Der Washingtoner Datenschutzexperte Travis LeBlanc sah die Omnibusgesetzgebung durchaus in einer Entwicklung, die sich deutlich seit der Rede des US-Vizepräsidenten Vance auf dem AI Action Summit im Februar abzeichnete. Vance kritisierte in Paris ausdrücklich die DSGVO als Überregulierung.
Von dieser Entwicklung ist auch Travis LeBlanc ganz persönlich betroffen. Er war Mitglied des U.S. Privacy and Civil Liberties Oversight Board, das die Einhaltung der Vorgaben des EU-U.S. Data Privacy Framework in den USA überwacht. Er wurde mit zwei anderen demokratischen Board-Mitgliedern von der Trump-Regierung abgesetzt.
Der Europaabgeordnete Michael McNamara sprach ganz offen aus, dass der Omnibus auf „Lobbying from across the Atlantic“ beruht. Nach Meinung der niederländischen Politikerin und Aktivistin Sophie Helena in ’t Veld gibt Europa mit dem Omnibus seine digitale Souveränität auf.

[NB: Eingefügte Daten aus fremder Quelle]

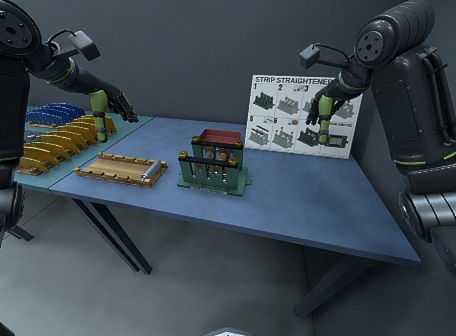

Welche Regelungen enthält der Omnibus zum Datenschutz?
In der Einleitung der Omnibus-Verordnung ist natürlich keine Rede von äußerem Druck. Die EU-Kommission stellt den Verordnungsentwurf unter das Motto ‘A simpler and faster Europe’ und beruft sich unter anderem auf den Draghi-Report. Der “Proposal for Regulation on simplification of the digital legislation” umfasst 150 Seiten, ab Seite 54 geht es um die Änderungen der DSGVO.
Dazu gehören im Detail die Folgenden:
- Die Definition personenbezogener Daten in Art. 4 Nr. 1 DSGVO soll ergänzt werden. Pseudonymisierte Daten können für den Verantwortlichen personenbezogen sein, für den Empfänger jedoch anonym bleiben, sofern eine Re-Identifizierung ausgeschlossen ist. Nach einem neuen Art. 41a DSGVO soll die EU-Kommission technische Standards vorgeben, welche die Wiederherstellung des Personenbezugs so weit wie möglich ausschließen.

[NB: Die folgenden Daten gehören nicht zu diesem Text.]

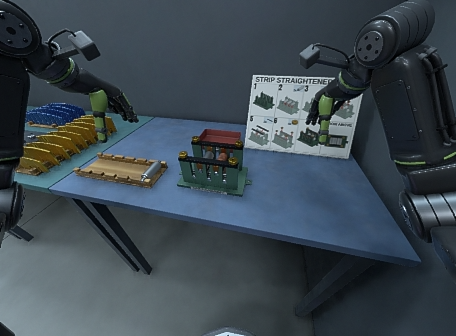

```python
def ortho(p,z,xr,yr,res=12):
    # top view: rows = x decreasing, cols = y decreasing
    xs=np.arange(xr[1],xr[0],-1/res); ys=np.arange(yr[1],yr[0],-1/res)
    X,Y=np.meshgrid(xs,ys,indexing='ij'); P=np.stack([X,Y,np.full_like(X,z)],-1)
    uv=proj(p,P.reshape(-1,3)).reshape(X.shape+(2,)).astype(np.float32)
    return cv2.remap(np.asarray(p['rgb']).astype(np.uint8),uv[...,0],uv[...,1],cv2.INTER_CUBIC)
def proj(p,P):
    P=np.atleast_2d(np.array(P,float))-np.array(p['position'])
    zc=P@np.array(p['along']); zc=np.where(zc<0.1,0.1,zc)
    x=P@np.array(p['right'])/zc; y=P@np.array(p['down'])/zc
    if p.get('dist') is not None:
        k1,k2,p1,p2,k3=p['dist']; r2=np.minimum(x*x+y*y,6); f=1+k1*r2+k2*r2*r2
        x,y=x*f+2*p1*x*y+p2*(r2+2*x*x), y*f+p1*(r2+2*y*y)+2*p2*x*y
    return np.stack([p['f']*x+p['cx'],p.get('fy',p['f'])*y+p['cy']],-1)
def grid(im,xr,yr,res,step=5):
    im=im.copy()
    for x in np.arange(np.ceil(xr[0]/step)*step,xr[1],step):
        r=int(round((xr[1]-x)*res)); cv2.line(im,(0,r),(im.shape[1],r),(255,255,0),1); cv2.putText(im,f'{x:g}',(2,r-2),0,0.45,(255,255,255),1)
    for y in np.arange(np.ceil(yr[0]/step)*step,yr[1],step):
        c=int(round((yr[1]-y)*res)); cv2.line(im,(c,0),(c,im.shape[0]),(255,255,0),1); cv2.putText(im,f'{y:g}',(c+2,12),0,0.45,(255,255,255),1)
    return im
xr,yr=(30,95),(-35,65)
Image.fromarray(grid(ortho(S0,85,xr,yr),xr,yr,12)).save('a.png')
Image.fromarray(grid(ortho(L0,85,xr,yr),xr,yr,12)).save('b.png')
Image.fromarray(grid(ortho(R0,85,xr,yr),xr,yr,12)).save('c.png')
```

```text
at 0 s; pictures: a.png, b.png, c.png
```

- Die Informationspflichten aus Art. 13 DSGVO werden unter bestimmten Bedingungen erleichtert.
- In Art. 22 DSGVO wird klargestellt, dass automatisierte Entscheidungen zulässig sind, wenn sie auf Vertrag, Gesetz oder Einwilligung beruhen – auch dann, wenn eine menschliche Entscheidung möglich wäre.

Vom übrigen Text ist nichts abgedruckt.